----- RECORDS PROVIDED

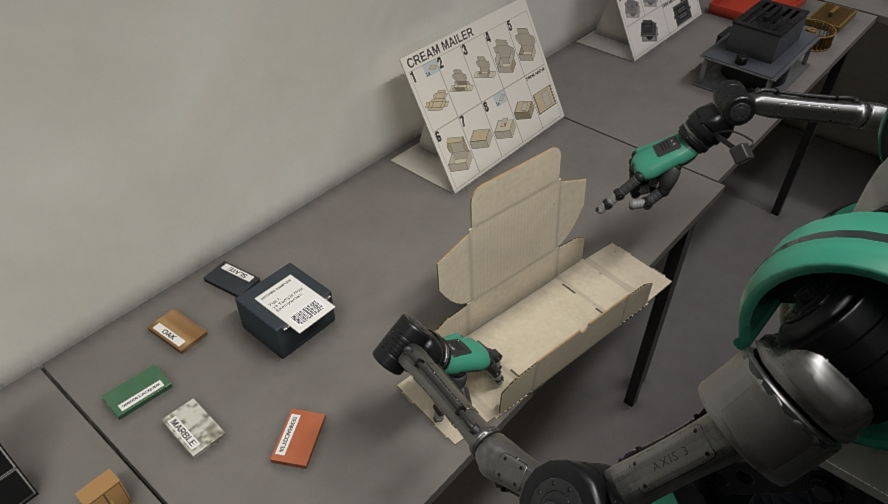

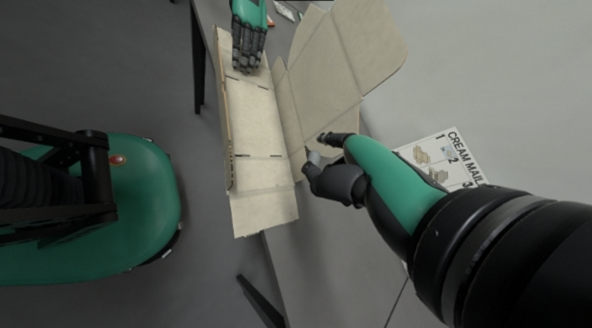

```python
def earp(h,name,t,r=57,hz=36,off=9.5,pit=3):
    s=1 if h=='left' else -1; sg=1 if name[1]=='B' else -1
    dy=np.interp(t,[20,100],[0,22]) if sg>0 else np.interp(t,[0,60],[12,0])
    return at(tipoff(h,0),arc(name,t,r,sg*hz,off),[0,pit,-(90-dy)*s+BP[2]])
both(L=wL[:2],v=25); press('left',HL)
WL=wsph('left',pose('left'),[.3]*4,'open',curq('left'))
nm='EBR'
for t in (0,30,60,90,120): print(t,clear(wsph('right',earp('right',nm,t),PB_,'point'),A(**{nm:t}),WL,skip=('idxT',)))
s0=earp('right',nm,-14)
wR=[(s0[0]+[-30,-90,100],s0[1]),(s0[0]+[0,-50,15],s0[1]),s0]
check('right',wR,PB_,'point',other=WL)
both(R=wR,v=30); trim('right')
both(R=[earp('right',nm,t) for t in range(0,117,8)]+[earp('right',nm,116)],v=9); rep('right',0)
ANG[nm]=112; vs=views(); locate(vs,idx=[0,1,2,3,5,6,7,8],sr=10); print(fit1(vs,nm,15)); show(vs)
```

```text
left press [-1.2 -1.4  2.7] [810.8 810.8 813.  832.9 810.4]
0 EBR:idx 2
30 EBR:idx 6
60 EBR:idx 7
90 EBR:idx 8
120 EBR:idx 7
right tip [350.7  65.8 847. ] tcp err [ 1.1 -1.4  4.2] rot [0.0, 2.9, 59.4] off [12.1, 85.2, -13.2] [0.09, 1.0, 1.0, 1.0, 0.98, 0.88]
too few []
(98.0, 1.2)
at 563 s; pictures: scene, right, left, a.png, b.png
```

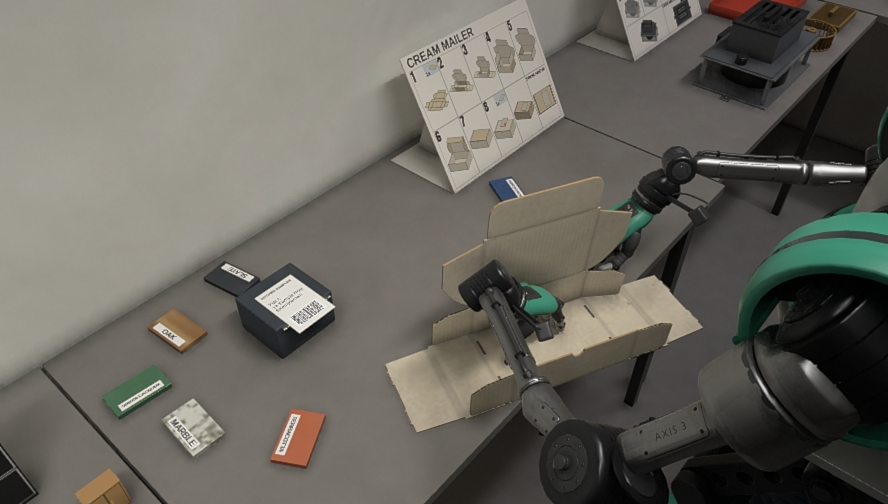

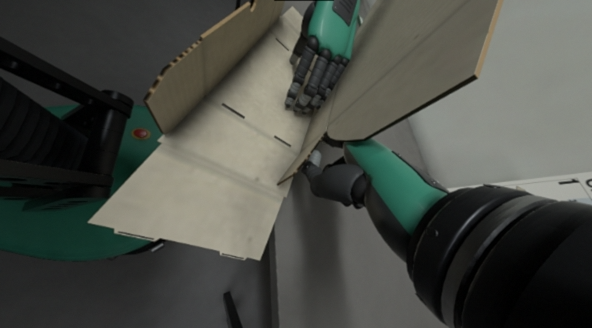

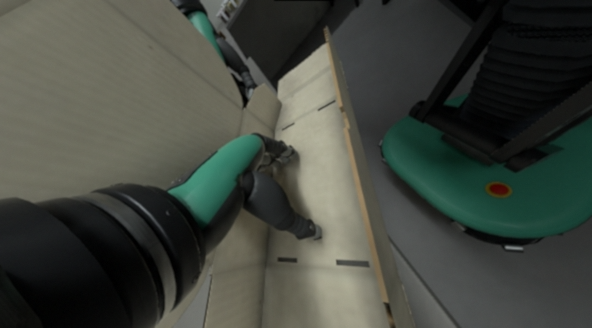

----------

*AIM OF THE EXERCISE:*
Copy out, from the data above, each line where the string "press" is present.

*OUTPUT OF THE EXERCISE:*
both(L=wL[:2],v=25); press('left',HL)
left press [-1.2 -1.4  2.7] [810.8 810.8 813.  832.9 810.4]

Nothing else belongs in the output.